Yet while I was no longer scared of these men and women, the ones with the thin skin and the dried-out voices who’d visited Father and held meetings punctuated by low, vehement voices behind closed doors, a shiver of something akin to fear ran through me when Ruse remained standing and Clémence retook her seat.

“Thank you for coming.” Ruse sounded every inch the benevolent host. He held his arms out. “And thank you especially to our human friends, who might find our politics boring and our ways…unusual.”

The human female closest to me paused in her eating for a moment, lifting her gaze to Ruse before her plate recaptured her focus again.

Pity replaced my fear. The unusual ways of vampires rarely ended well for humans.

“As you know,” Ruse continued, “we’re here to consolidate, to educate, and eventually…

” He smiled coldly and looked carefully around as if to ensure we were all listening to him.

“To celebrate. New Orleans and Baton Rouge will come back under our rule. No false pretenders to the reign. We are the old guard returned as rightful rulers, and we will usher in a new era, here in the Americas. We’ve already started. New York City has fallen.”

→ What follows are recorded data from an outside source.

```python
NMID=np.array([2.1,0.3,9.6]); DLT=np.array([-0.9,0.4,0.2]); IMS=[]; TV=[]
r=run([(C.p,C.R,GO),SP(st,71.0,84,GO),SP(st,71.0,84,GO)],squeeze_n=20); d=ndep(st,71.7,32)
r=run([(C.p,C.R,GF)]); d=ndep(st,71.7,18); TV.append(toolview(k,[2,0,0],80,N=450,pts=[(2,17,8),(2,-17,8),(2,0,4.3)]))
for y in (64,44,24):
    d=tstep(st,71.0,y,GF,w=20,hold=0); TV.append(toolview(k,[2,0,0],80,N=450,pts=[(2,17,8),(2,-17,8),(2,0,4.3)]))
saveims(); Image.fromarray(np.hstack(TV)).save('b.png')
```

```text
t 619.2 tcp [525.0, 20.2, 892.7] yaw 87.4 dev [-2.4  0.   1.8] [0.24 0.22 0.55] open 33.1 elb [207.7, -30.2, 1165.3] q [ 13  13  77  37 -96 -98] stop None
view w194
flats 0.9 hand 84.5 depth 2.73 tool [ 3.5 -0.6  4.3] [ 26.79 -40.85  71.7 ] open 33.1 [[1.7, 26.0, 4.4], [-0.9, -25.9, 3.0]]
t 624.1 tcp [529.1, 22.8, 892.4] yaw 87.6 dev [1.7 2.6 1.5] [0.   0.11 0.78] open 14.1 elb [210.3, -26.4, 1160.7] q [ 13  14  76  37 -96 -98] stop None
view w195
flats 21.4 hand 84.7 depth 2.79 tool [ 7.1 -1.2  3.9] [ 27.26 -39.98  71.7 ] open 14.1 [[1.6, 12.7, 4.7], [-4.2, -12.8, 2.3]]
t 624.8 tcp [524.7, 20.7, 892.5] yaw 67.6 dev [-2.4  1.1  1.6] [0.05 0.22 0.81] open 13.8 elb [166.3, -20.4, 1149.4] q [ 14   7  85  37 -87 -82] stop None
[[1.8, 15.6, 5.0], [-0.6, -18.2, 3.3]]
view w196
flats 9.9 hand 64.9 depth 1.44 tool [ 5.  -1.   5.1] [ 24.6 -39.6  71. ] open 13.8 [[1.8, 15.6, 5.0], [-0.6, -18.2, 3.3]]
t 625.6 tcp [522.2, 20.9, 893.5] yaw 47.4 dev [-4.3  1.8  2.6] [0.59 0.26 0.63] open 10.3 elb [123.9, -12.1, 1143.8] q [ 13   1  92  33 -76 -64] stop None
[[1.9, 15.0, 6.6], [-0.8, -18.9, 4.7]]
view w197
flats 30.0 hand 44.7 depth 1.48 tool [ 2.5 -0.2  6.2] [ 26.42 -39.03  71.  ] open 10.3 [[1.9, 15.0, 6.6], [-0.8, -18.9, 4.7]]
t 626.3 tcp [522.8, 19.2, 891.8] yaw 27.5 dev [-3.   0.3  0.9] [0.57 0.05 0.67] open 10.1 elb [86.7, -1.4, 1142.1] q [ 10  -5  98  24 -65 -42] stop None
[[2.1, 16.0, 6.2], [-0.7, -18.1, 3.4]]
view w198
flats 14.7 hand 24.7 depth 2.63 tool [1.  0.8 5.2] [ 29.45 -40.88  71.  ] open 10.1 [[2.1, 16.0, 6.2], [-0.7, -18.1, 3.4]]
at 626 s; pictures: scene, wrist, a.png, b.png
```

There was a smattering of applause at this point, but I sat, listening, stone-faced.

Clémence glared at me, but I lifted one shoulder in a slight shrug. Political posturing had always bored me. It could be dangerous to appear interested now.

“Loyalty has already been pledged all over Europe.” This statement earned him a few cheers, and he smiled in response.

“Not that we’re surprised, of course. Our homelands have always been loyal.

” He started to sit then seemed to change his mind, waiting a moment before he rose back to standing.

“And it’s loyalty I sense here in this room.

We are all blood, after all.” His glance at me seemed especially meaningful, and I fought to keep emotion from my face, instead nodding slightly again.

The movement itself meant nothing more than that I’d heard him, but Ruse didn’t know that.

“But now—” This time he really did sit as he laughed. “We eat.” He gestured widely with his arms, encompassing everyone at the table.

Nausea sat in my stomach. Our food was already at the table. Our food was eating.

At least Ciara and my mate weren’t here. They weren’t currently part of this ridiculous show in any way. I tried to see that as a positive even as I felt a nearly uncontrollable yearning to see my mate, smell her, taste her, hold her and keep her safe.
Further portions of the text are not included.